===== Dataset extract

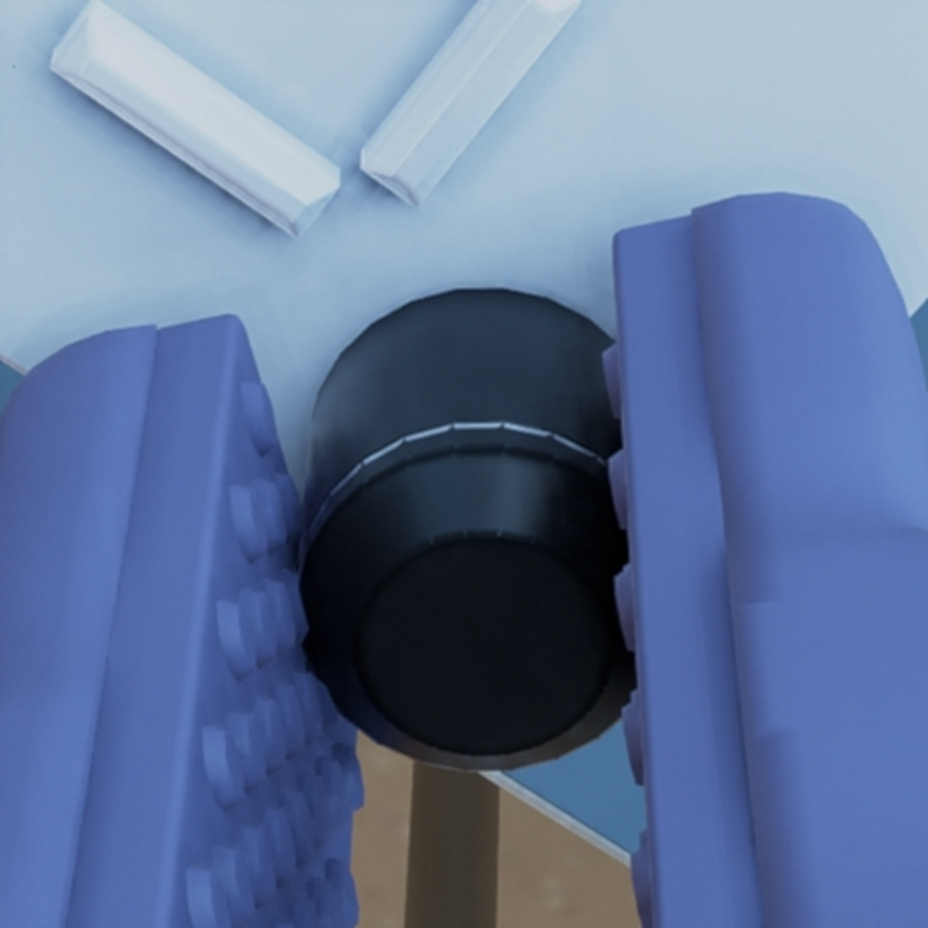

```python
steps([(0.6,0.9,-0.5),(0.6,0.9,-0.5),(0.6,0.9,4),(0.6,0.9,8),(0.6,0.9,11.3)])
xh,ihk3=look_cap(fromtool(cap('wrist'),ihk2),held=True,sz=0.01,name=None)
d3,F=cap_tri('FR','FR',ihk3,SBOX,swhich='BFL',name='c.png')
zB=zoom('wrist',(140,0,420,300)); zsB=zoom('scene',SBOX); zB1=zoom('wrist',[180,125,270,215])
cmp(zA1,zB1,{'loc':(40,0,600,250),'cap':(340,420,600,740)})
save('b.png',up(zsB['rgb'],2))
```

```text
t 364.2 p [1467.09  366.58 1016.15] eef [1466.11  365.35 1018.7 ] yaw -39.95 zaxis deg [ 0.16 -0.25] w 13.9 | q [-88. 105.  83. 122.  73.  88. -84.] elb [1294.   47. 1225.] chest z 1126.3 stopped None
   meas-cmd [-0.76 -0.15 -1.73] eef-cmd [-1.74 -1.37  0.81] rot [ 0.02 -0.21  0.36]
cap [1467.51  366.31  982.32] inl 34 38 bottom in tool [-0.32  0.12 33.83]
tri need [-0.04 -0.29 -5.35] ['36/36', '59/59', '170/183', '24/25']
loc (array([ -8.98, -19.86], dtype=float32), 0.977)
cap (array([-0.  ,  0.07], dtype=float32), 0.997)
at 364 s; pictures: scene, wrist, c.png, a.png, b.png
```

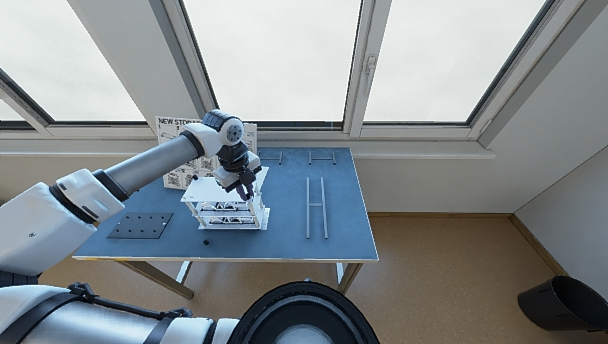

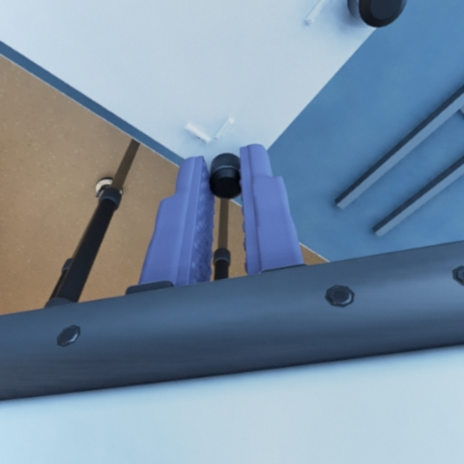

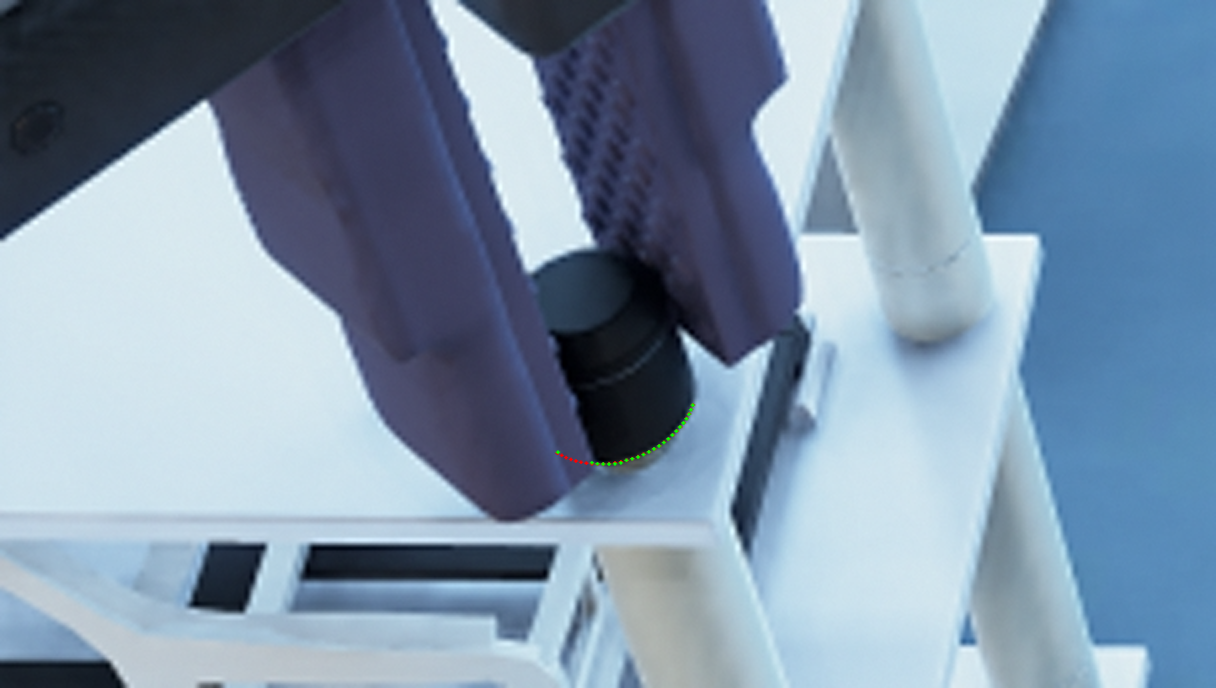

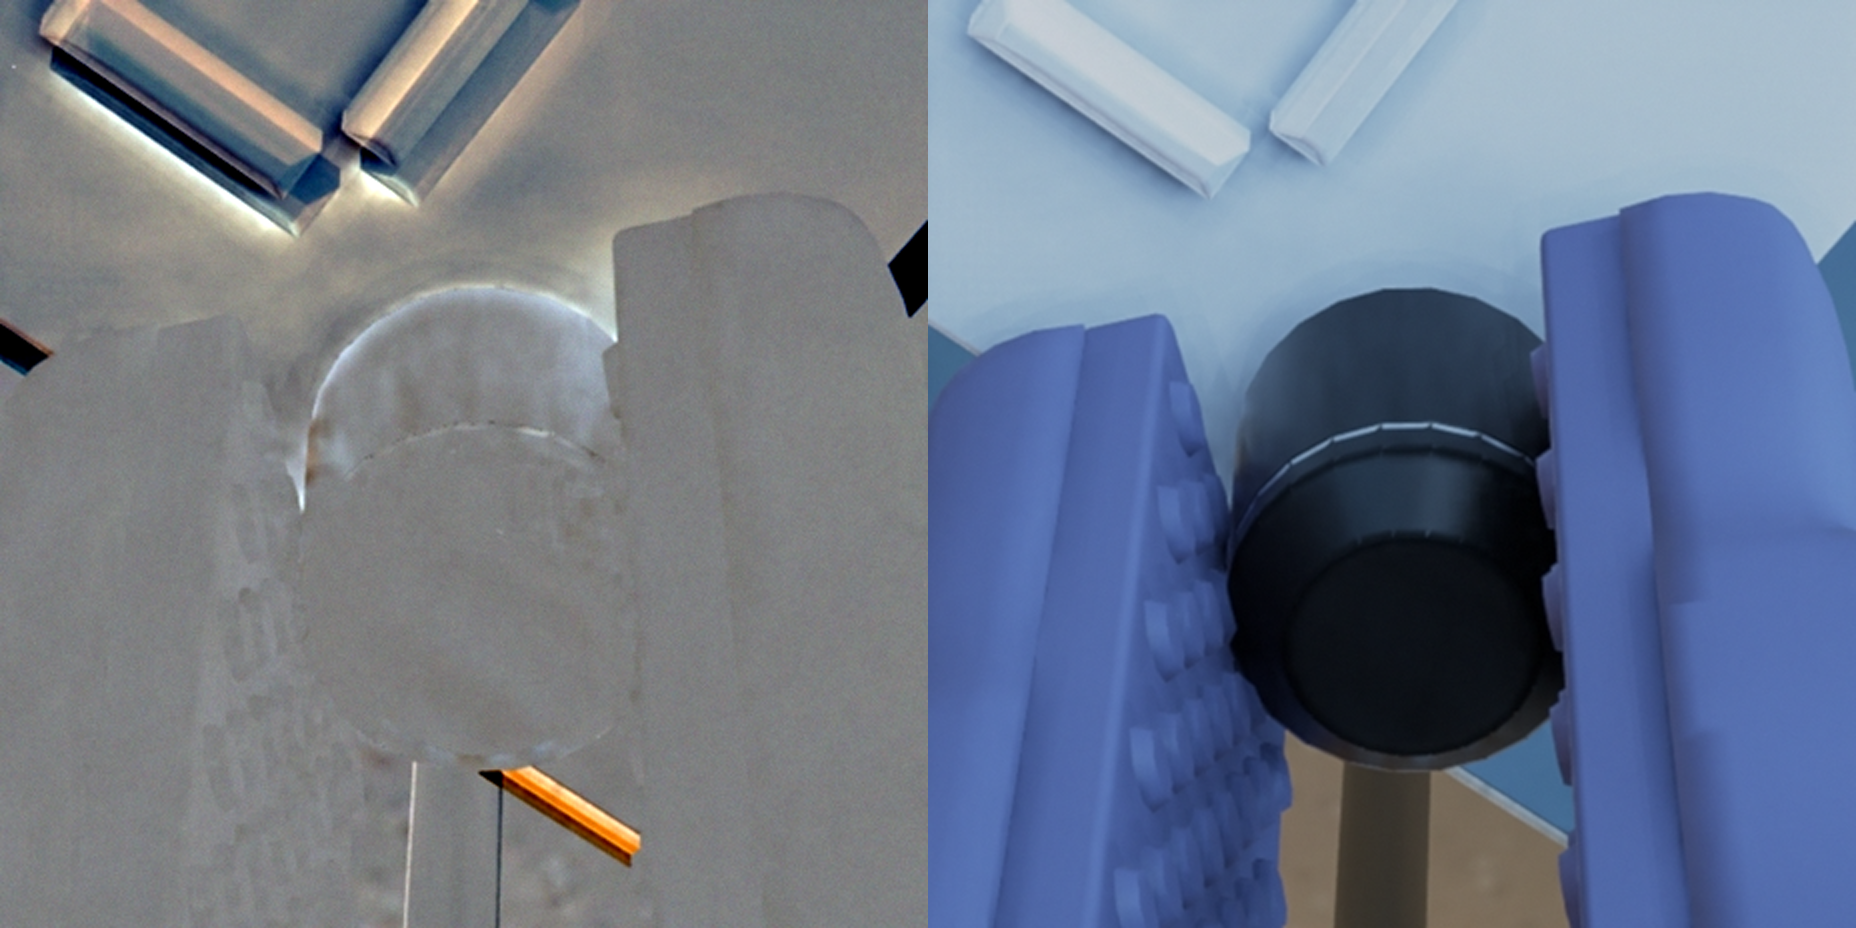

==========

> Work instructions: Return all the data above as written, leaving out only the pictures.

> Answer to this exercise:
```python
steps([(0.6,0.9,-0.5),(0.6,0.9,-0.5),(0.6,0.9,4),(0.6,0.9,8),(0.6,0.9,11.3)])
xh,ihk3=look_cap(fromtool(cap('wrist'),ihk2),held=True,sz=0.01,name=None)
d3,F=cap_tri('FR','FR',ihk3,SBOX,swhich='BFL',name='c.png')
zB=zoom('wrist',(140,0,420,300)); zsB=zoom('scene',SBOX); zB1=zoom('wrist',[180,125,270,215])
cmp(zA1,zB1,{'loc':(40,0,600,250),'cap':(340,420,600,740)})
save('b.png',up(zsB['rgb'],2))
```

```text
t 364.2 p [1467.09  366.58 1016.15] eef [1466.11  365.35 1018.7 ] yaw -39.95 zaxis deg [ 0.16 -0.25] w 13.9 | q [-88. 105.  83. 122.  73.  88. -84.] elb [1294.   47. 1225.] chest z 1126.3 stopped None
   meas-cmd [-0.76 -0.15 -1.73] eef-cmd [-1.74 -1.37  0.81] rot [ 0.02 -0.21  0.36]
cap [1467.51  366.31  982.32] inl 34 38 bottom in tool [-0.32  0.12 33.83]
tri need [-0.04 -0.29 -5.35] ['36/36', '59/59', '170/183', '24/25']
loc (array([ -8.98, -19.86], dtype=float32), 0.977)
cap (array([-0.  ,  0.07], dtype=float32), 0.997)
at 364 s; pictures: scene, wrist, c.png, a.png, b.png
```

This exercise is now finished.